They (of course) (only) come in stylish matte black, and have the little red trackpoint, which I personally consider the best input device by far (not counting the keyboard obviously)...

If you decide for a professional Thinkpad (which the X1 is), strongly consider upgrading the warranty.

On-site support with coverage for accidental damages is so nice when you need it....

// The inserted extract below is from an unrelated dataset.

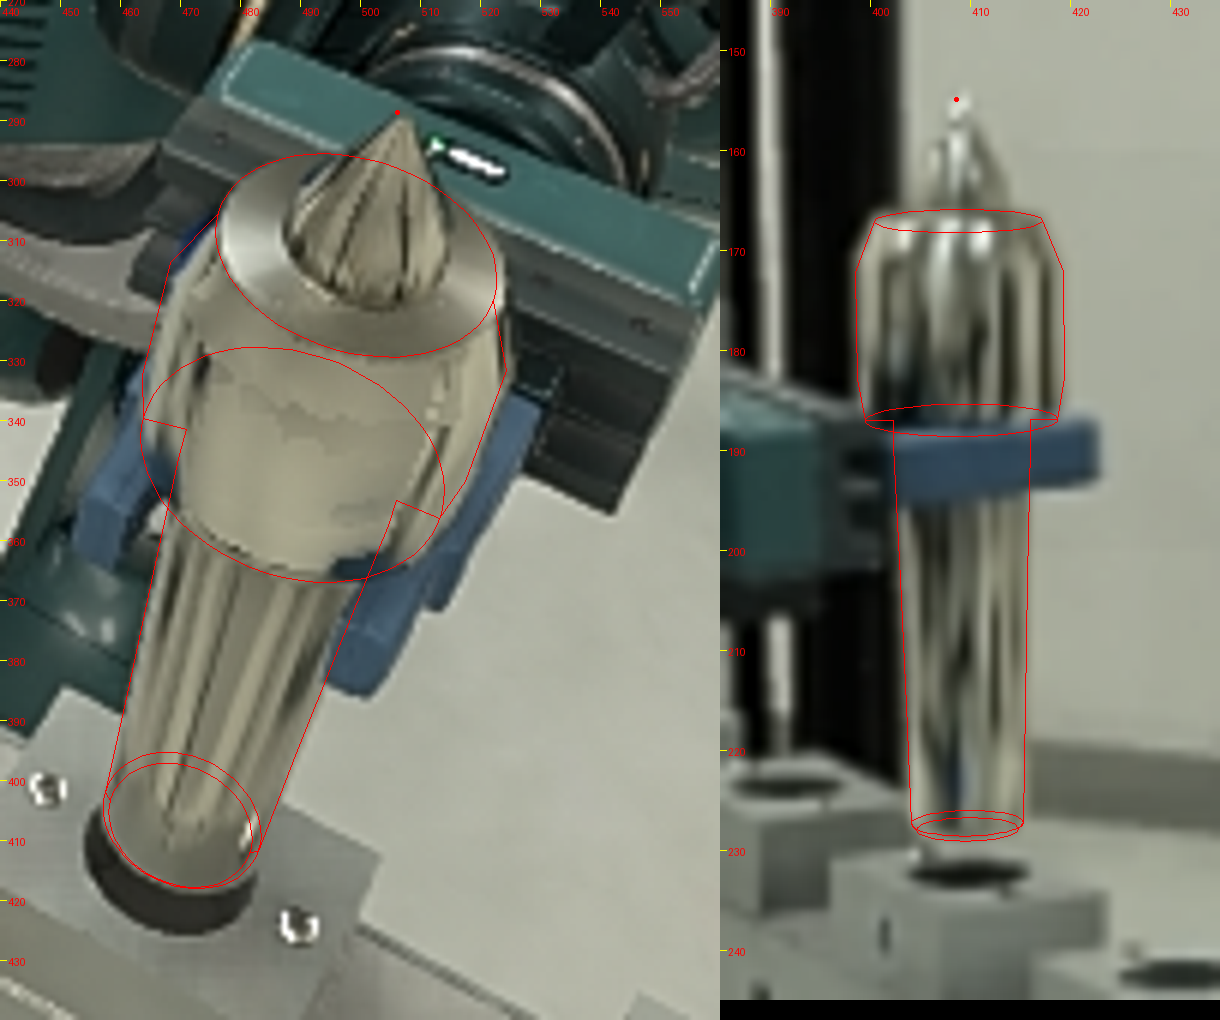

My 4th gen (the current is 6th gen) machine (which is technically a yoga gen1 and not a 4th gen Carbon, but the same base machine) has been running Linux since it's second power-on :)

thanks for the advice! I like these Thinkpads, they seem what I was looking for
Agree. My sixth gen happily runs fedora daily. I have had it for about a year, no complaints.
I wish I could agree, but my X1C6 has many issues on Debian.

* Hibernate did not work out-of-the-box

* Lack of fractional scaling makes everything too small or ludicrously big (100% or 200%)

* X server crashes often on suspend

* Audio is too quiet on maximum volume

* Occasionally CPU performance tanks, and I have to reboot

* Track-pad is unresponsive compared to a MacBook (if you have not used a MacBook often before you may not notice this, and it won't be an issue)

* Battery life is a pretty middling 5 hours.

I think I can suggest the following to address some of these issues

- Battery: A package called TLP should drastically improve battery life[1][2]. Thinkpad t480s with battery life ranging from 6-8 for browsing to 13+ with min-brightness and just playing music. Before TLP I think it was close to 5 max.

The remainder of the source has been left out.